人と環境とが調和した、よい状況での心身の状態を適応といい、環境からの要請に応えようとして生活体が行動の仕方や考え方を変える努力をすることを適応行動という。通常の対処
反応で対応できないときに生体は、①新しい行動を学習する、②環境を変える、③環境から逃避する、④目指す状態を変更する、の4つの方法で適応しようとする。また、ストレッサーに対してストレス反応(心理学的反応、身体的反応、行動的反応、認知的反応)が起こり、それに適応できると危機が回避でき、恒常性(ホメオスタシス)を回復するが、不適応を起こすと危機となり、不均衡が持続し、疾病状態となる危険性がある。

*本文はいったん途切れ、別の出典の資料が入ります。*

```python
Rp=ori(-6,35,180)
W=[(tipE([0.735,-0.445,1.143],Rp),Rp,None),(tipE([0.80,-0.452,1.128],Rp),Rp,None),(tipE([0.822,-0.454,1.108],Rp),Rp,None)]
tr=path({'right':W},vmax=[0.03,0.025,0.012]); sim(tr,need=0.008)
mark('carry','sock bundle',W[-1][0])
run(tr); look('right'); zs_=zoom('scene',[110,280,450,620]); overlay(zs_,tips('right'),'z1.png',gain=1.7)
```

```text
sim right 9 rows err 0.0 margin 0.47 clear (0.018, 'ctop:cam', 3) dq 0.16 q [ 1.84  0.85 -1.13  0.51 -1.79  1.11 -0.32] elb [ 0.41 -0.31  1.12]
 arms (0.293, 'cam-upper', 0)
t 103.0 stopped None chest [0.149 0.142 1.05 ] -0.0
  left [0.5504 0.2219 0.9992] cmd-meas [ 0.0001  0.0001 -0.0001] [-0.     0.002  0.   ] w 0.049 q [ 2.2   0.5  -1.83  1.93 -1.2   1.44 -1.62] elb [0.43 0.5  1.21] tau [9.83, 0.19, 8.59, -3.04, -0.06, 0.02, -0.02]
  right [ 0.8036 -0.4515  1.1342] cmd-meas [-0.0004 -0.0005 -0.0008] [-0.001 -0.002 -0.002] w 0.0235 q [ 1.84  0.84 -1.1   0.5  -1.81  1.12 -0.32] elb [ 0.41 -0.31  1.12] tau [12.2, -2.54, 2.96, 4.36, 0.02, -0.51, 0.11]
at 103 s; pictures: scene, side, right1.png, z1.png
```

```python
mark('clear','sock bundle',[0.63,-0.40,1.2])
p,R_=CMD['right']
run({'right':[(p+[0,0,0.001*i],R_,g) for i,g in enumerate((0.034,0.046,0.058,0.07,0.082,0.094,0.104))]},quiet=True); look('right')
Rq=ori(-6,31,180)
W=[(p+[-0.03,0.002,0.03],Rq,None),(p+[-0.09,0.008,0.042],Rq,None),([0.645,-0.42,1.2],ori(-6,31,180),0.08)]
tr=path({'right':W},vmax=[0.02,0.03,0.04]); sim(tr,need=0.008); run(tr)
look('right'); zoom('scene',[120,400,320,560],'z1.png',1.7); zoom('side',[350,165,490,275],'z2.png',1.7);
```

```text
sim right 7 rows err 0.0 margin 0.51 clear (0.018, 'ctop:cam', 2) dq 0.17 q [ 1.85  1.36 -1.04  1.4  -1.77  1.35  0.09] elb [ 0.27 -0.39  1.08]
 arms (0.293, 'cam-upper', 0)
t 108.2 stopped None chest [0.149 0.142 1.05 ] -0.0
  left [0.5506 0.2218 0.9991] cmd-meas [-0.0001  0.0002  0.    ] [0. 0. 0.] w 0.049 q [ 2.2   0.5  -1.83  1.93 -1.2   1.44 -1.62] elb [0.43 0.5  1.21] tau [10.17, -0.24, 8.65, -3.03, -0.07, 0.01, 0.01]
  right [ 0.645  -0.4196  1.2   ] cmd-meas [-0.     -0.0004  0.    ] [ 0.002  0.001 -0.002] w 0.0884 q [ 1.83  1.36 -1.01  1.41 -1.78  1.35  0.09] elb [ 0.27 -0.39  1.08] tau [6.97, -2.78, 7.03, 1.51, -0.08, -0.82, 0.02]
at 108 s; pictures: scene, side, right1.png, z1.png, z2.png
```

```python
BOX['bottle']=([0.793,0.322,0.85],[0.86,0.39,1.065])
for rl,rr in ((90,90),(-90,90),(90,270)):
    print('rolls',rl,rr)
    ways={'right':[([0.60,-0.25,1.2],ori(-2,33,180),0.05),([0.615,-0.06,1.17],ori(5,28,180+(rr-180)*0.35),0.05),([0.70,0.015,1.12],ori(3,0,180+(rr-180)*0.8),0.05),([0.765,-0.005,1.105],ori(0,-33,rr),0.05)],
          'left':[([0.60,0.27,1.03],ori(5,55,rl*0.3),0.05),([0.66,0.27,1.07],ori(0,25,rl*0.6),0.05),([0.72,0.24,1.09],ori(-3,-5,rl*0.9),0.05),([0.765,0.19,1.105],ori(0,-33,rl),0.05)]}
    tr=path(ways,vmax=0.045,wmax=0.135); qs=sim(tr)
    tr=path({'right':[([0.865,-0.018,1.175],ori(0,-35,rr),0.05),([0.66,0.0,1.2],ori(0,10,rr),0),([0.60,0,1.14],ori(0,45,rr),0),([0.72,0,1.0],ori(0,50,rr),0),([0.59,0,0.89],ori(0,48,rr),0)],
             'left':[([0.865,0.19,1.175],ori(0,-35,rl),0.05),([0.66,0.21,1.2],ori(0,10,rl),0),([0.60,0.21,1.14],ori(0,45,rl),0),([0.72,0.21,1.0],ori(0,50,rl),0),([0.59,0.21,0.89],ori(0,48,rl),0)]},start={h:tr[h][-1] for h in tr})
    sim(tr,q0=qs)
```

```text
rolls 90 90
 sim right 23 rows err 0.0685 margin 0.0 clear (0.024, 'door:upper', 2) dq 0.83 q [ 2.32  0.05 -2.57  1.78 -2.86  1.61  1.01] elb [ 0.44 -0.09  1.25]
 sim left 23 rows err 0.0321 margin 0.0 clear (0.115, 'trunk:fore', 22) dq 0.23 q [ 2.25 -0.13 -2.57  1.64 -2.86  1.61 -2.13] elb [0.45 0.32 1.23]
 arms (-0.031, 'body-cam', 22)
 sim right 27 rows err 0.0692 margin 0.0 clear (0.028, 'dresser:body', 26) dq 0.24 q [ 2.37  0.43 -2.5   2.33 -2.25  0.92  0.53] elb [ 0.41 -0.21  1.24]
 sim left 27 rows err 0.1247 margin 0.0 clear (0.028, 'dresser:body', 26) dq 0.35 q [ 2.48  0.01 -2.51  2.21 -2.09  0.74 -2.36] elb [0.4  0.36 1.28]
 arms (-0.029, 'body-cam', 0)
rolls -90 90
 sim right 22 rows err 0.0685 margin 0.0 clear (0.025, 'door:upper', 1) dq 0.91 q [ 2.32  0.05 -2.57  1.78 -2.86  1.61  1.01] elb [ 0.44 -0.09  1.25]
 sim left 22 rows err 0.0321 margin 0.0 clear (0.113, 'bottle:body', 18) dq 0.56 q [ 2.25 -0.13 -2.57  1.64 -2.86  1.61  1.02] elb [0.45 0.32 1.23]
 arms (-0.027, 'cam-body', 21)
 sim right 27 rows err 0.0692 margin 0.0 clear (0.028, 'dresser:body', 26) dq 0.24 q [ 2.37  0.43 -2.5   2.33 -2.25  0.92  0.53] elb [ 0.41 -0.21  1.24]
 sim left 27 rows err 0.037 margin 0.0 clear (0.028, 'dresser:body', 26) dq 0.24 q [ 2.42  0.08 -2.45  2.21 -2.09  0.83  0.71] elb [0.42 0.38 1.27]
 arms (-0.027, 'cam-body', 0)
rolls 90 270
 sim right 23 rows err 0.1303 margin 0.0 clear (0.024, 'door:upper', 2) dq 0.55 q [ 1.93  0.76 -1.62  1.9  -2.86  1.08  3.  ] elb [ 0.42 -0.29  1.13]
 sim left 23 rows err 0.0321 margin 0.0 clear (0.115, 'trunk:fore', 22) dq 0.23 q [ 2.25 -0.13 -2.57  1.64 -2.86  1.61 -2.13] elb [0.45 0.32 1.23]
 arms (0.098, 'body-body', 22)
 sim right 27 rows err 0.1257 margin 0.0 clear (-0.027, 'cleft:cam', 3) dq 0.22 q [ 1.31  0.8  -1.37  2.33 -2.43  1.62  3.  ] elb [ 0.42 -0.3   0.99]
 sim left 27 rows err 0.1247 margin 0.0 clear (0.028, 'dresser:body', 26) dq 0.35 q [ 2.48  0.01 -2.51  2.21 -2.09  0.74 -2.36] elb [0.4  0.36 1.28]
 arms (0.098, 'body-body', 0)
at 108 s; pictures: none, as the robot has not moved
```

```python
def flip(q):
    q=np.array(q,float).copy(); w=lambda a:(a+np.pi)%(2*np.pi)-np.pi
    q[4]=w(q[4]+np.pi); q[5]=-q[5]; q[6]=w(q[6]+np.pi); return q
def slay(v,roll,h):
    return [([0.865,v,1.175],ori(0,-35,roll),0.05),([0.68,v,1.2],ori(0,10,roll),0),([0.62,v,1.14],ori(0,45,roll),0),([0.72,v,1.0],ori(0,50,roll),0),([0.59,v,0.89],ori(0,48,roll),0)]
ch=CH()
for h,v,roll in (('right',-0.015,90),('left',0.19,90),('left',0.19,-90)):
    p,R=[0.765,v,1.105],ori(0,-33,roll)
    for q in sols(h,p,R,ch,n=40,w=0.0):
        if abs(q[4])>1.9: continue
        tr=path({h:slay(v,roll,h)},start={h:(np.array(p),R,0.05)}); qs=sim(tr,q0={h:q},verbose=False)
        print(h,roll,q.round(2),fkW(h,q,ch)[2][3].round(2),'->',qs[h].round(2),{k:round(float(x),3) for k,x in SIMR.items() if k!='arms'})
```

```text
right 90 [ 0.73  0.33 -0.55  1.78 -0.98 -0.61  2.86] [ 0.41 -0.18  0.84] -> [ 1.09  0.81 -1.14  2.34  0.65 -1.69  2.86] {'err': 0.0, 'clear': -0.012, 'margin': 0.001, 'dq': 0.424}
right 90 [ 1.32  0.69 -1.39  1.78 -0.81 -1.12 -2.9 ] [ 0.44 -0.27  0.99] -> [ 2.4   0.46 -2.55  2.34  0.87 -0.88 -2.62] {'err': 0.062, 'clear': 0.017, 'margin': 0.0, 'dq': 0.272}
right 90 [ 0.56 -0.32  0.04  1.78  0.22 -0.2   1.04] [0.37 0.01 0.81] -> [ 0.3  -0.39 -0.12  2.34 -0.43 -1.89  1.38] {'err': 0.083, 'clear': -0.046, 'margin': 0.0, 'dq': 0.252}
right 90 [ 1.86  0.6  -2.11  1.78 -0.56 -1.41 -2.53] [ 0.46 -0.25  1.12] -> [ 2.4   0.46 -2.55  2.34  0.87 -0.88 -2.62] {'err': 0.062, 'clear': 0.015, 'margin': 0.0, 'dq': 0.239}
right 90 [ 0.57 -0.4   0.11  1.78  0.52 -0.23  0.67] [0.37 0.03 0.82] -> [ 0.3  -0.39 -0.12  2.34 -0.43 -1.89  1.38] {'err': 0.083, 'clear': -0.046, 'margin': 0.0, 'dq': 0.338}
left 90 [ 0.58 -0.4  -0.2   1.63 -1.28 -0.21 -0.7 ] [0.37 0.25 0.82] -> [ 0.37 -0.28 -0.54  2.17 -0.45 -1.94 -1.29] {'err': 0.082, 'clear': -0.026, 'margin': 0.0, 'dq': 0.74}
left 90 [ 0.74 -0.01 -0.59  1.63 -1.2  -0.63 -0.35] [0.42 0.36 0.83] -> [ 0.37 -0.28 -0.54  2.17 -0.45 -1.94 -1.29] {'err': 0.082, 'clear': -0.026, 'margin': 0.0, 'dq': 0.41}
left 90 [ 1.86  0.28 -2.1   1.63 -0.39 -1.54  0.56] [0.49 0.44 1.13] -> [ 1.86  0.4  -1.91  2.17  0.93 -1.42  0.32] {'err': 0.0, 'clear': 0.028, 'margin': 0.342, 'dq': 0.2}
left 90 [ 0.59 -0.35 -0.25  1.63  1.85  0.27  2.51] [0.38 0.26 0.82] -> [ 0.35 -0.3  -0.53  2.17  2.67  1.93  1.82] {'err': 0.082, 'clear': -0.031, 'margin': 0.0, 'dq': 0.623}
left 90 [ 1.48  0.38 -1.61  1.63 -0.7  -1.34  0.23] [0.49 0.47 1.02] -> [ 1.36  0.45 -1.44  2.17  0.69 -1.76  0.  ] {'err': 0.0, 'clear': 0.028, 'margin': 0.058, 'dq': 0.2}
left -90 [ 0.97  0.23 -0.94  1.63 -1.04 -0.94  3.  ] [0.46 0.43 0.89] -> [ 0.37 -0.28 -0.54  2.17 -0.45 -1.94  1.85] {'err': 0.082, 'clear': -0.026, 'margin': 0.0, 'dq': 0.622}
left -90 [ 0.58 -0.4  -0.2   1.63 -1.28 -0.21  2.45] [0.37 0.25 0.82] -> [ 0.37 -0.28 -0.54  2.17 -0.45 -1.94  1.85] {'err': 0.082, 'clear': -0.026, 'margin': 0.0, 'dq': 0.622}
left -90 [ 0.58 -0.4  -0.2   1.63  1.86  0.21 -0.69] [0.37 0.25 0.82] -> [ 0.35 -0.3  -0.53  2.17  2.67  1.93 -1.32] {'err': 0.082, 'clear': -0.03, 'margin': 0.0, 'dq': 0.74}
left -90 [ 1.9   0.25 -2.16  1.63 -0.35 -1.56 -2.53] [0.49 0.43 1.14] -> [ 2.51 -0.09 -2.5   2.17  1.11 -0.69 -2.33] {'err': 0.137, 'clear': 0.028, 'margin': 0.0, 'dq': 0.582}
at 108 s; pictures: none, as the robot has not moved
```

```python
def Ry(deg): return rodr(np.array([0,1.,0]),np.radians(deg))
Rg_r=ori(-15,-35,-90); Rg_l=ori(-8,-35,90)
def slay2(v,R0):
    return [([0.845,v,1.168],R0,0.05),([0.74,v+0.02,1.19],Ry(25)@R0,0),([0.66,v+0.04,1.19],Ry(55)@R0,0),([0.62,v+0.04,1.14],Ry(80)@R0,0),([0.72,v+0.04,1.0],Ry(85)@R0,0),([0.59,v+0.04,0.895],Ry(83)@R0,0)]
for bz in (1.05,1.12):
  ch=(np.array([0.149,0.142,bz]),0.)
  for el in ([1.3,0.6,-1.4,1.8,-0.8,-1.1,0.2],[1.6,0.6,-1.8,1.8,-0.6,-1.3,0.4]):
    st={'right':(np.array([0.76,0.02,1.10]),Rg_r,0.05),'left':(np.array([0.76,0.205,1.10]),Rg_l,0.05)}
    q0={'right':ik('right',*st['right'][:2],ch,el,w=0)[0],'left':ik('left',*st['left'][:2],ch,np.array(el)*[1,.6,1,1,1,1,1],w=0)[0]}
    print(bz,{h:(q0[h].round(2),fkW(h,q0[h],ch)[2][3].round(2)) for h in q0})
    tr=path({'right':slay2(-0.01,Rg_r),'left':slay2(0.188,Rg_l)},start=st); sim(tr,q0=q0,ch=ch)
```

シスター・カリスタ・ロイ(Sister Callista Roy)は、「ロイ適応看護論」の中で、変化に反応する人の適応様式として、生理的ニード様式、自己概念様式、役割機能の適応様式、相互依存の適応様式、の4つを挙げている。看護職者は、これらの適応様式の行動を全て統合してアセスメントをする必要があり、そのため、アセスメントに必要なデータは4つの様式全てにおいて収集、理解、解釈する必要がある。また、個人の適応反応を評価するためには、その人の潜在能力をよく理解することも重要である。
適応の考え方は、個人のみならず、多様なシステムすなわち、家族、集団、地域などにも適用することが可能である。
参考文献
1)日本看護科学学会看護学学術用語検討委員会(編):看護学学術用語,日本看護科学学会第4期学術用語検討委員会, 1995.
2)小田正枝(編):ロイ適応看護理論の理解と実践,医学書院,2009.
3)谷口弘一,福岡欣治(編・著):対人関係と適応の心理学-ストレス対処の理論と実践,北大路書房,2006.